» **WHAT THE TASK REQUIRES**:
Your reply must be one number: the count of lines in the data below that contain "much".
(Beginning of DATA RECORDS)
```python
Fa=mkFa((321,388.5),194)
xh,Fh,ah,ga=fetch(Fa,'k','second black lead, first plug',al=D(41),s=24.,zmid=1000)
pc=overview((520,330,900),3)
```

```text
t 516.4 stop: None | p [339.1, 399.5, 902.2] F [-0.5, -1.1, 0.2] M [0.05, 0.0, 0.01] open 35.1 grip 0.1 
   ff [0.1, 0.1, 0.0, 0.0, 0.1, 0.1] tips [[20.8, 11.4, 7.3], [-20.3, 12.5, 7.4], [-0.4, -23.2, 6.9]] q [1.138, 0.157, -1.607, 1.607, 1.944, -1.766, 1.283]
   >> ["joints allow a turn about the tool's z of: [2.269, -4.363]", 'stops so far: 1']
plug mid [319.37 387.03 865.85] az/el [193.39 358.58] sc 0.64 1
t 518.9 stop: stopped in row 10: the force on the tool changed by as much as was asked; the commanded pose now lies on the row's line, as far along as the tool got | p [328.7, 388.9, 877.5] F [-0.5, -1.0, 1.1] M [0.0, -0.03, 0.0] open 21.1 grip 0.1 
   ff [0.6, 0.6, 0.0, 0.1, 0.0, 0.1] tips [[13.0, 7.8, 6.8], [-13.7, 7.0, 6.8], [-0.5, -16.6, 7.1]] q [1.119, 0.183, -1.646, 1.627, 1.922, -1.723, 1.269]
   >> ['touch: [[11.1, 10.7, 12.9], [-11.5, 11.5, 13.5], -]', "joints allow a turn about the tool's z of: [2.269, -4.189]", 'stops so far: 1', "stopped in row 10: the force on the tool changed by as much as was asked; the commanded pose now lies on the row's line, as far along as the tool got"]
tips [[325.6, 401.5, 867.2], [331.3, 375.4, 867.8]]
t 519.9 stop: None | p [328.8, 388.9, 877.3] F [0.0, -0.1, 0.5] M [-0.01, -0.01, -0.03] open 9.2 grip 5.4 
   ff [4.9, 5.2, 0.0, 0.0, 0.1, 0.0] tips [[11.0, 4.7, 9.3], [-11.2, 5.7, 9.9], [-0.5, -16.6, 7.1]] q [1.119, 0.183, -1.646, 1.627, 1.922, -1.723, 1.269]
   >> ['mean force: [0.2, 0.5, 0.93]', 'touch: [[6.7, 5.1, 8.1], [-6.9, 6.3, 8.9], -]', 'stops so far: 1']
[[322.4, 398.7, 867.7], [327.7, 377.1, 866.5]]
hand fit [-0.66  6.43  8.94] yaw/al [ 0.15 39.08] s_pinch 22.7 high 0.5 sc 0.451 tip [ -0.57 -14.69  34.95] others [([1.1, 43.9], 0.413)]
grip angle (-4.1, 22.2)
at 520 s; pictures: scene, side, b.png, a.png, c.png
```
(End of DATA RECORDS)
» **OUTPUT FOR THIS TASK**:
2